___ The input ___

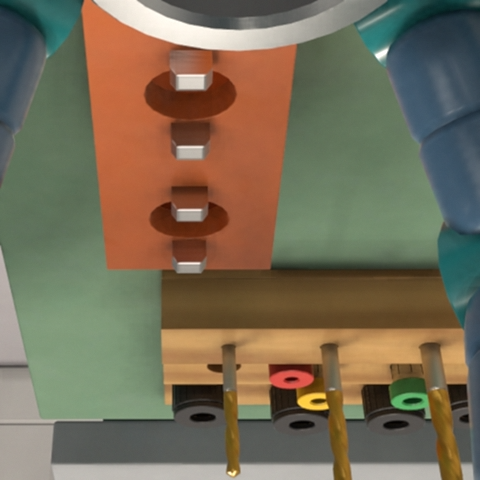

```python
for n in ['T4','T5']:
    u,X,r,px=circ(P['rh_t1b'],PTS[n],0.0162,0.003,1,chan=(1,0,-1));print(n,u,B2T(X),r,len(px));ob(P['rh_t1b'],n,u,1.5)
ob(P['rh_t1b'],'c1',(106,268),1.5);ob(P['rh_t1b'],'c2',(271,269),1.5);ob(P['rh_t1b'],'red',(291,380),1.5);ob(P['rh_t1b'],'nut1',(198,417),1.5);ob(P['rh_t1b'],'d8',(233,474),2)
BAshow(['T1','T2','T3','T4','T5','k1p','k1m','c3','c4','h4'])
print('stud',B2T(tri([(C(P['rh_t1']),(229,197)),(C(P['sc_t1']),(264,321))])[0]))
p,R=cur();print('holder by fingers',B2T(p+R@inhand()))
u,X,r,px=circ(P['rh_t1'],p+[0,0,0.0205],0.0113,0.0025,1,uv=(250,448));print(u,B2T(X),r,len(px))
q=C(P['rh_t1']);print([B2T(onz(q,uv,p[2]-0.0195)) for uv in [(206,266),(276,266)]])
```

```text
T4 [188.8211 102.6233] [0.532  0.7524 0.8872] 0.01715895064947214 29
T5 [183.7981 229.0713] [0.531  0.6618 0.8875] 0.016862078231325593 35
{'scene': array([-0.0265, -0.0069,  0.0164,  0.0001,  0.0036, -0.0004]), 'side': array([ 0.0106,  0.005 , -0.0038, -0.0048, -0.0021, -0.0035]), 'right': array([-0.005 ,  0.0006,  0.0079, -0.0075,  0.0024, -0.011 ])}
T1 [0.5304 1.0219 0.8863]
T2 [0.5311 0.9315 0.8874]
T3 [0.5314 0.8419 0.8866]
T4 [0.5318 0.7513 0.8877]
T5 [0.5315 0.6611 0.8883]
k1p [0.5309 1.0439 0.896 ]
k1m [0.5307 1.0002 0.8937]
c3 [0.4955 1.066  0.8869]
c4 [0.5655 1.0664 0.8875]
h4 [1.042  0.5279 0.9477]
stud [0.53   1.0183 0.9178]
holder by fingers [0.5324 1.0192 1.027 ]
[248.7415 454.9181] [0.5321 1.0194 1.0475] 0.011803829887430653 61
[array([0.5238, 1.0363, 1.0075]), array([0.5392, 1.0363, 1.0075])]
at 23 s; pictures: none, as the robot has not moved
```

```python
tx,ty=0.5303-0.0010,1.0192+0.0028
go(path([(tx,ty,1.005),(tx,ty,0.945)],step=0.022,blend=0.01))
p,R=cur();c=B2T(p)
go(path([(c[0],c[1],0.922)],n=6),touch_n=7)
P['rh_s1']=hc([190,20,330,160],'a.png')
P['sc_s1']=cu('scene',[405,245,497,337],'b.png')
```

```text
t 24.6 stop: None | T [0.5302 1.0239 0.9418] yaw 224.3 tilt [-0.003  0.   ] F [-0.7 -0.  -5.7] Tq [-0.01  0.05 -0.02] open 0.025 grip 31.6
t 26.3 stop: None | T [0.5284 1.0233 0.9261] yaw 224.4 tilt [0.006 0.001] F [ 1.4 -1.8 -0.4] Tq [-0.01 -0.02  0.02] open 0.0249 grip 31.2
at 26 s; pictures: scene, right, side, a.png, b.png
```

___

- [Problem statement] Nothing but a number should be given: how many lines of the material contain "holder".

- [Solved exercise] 2